Ils surveillent du coin de l’œil la maison de la mère Thume. Ils sont à l’affût du moindre mouvement. Ils espèrent entrevoir une ombre passant derrière les rideaux, ou un signe par la demi-fenêtre du sous-sol, ou entendre un appel au secours. » (p. 35-36)

  • Séquences dialoguées permettant d’établir le lien entre les personnages.
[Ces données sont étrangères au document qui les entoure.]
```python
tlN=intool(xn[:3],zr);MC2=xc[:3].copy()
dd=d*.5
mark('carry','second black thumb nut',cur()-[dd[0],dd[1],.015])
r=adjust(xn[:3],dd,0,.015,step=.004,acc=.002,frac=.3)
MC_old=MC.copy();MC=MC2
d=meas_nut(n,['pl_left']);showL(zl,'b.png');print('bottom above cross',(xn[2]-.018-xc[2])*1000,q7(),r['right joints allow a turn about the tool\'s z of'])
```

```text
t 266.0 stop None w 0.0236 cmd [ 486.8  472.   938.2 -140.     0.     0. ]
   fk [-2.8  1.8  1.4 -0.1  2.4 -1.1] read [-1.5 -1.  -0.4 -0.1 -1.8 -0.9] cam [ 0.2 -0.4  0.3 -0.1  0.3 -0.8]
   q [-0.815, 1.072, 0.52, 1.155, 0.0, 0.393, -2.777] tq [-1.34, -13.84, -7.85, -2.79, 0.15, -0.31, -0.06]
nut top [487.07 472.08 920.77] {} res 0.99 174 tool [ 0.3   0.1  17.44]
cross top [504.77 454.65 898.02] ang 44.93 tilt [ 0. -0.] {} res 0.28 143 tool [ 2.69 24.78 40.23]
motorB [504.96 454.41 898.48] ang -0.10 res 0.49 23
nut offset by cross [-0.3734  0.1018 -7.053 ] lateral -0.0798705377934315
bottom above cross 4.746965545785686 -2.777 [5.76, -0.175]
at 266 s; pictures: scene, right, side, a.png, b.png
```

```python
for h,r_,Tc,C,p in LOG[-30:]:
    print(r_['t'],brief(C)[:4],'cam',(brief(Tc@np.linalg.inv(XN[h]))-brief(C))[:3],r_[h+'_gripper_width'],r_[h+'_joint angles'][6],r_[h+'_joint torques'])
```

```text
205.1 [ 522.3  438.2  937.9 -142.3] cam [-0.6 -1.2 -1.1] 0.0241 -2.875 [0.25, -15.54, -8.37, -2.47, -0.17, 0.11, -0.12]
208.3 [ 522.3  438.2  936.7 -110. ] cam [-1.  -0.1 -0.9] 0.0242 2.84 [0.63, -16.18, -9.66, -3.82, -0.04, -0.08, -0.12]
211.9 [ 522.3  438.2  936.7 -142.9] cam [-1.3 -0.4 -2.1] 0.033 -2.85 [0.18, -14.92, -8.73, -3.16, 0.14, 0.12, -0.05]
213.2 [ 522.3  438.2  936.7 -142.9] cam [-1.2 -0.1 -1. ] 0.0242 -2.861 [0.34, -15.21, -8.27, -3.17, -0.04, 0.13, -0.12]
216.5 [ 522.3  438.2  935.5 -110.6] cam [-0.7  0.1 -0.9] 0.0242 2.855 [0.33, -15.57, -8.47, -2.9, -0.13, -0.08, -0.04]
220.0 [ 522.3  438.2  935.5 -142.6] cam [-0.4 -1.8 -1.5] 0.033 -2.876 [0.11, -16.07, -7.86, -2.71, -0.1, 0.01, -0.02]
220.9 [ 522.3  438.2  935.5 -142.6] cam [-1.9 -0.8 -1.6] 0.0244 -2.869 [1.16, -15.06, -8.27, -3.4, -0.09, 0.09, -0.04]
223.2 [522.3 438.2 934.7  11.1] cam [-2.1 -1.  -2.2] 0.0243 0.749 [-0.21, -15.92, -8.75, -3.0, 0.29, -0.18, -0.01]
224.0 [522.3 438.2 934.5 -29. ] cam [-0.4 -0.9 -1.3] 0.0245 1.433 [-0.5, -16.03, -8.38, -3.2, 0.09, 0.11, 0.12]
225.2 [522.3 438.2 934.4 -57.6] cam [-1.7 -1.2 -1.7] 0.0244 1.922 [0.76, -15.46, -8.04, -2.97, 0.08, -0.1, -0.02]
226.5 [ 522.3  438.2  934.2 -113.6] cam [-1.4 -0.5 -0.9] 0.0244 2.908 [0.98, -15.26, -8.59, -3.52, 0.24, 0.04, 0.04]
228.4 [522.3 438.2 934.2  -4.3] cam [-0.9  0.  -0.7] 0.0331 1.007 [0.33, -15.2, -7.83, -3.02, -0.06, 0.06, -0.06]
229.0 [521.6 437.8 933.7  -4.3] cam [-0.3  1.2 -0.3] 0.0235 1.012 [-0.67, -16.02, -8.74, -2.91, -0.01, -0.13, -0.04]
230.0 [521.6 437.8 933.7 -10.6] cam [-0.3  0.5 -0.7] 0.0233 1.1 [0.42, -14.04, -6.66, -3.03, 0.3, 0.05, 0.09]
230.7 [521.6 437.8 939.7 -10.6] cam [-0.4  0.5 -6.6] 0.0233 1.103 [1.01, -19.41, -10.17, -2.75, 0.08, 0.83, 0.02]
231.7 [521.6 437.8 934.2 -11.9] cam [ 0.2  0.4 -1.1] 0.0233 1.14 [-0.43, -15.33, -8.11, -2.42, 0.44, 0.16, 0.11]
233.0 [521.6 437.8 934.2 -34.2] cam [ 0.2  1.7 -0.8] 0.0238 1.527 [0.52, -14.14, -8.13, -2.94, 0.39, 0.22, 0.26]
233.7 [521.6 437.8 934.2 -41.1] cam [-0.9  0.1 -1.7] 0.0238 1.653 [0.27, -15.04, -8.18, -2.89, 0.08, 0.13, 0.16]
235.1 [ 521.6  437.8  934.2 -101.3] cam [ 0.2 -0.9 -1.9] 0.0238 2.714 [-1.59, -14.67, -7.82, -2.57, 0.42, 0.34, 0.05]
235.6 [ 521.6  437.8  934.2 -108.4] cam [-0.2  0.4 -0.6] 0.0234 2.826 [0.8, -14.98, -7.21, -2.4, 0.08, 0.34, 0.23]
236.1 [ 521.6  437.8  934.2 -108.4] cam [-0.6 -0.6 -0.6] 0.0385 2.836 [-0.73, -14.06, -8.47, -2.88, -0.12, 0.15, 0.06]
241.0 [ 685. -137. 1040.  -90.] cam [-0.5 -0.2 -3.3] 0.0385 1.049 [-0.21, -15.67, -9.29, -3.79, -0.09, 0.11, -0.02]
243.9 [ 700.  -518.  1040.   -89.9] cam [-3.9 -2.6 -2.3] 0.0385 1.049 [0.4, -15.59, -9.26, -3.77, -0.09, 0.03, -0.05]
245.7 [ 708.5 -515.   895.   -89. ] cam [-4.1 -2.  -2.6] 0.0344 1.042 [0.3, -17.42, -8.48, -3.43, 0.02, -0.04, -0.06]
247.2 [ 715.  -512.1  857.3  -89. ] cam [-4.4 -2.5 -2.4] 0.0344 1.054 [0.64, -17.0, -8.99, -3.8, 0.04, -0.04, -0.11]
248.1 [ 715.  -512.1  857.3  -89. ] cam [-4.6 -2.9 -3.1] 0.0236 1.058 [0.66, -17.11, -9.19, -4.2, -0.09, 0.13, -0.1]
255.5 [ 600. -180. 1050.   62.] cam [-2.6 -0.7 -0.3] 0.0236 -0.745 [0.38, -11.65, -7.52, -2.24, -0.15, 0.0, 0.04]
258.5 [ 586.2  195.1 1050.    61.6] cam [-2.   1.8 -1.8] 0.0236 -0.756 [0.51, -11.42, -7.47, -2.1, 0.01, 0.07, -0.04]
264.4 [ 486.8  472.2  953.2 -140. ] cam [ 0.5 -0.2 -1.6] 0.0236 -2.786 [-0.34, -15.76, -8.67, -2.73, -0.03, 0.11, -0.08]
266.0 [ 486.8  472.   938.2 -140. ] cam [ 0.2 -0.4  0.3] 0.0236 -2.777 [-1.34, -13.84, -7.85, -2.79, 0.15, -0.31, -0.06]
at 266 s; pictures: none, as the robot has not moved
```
« – Eh bien, qu’est-ce qui vous arrive? On dirait que vous avez croisé une sorcière…
– Oui, justement! s’écrient en chœur le frère et la sœur. Une sorcière! Nous l’avons vue! C’est atroce! Elle kidnappe les enfants!
– Qu’est-ce que c’est que cette histoire? disent les parents. Une sorcière? Ça n’existe pas, voyons.
– Ça existe! hurle Donatien. Nous l’avons vue. C’est la mère Thume. Elle transportait un enfant volé sur son dos, dans un sac. Elle va l’enfermer dans sa cave! » (p. 25)

Pistes d'exploitation

  • Demander aux élèves de chercher la définition du mot « amertume » dans le dictionnaire. Leur proposer de rédiger un texte d’opinion sur la question suivante : Selon toi, pourquoi l’auteur a-t-il choisi de nommer madame Thume « la mère Thume »? Les inviter à lire leur texte devant le groupe-classe.
  • Inviter les élèves à prendre part à une table ronde traitant de la question suivante : Les enfants avaient-ils raison de croire que la mère Thume était une sorcière à cause de son apparence et de son comportement bizarre?
  • En groupe-classe, animer une discussion au sujet du secret de la mère Thume, tel que révélé par l’auteur à la fin de l’œuvre. Susciter la discussion en posant des questions : Comment se sentait la mère Thume? Que peux-tu faire pour aider les personnes âgées à se sentir moins isolées?

Conseils d'utilisation

  • Rappeler aux élèves les règles de sécurité à suivre lorsqu’ils sont en présence de personnes inconnues.
  • Présenter ou revoir les caractéristiques du texte d’opinion.
  • Revoir les règles de la table ronde.
  • Inciter les élèves à lire une autre œuvre de la même série, soit L’Enlèvement de la mère Thume, dont la fiche pédagogique se trouve dans FousDeLire

Ressource(s) additionnelle(s)

  • IDÉLLO.org, ressources éducatives en ligne, 1re à 4e année, Série : Célestin, Les quatre règles d’or.
  • IDÉLLO.org, ressources éducatives en ligne, 3e et 4e année, Série : Célestin, Danger à la cave.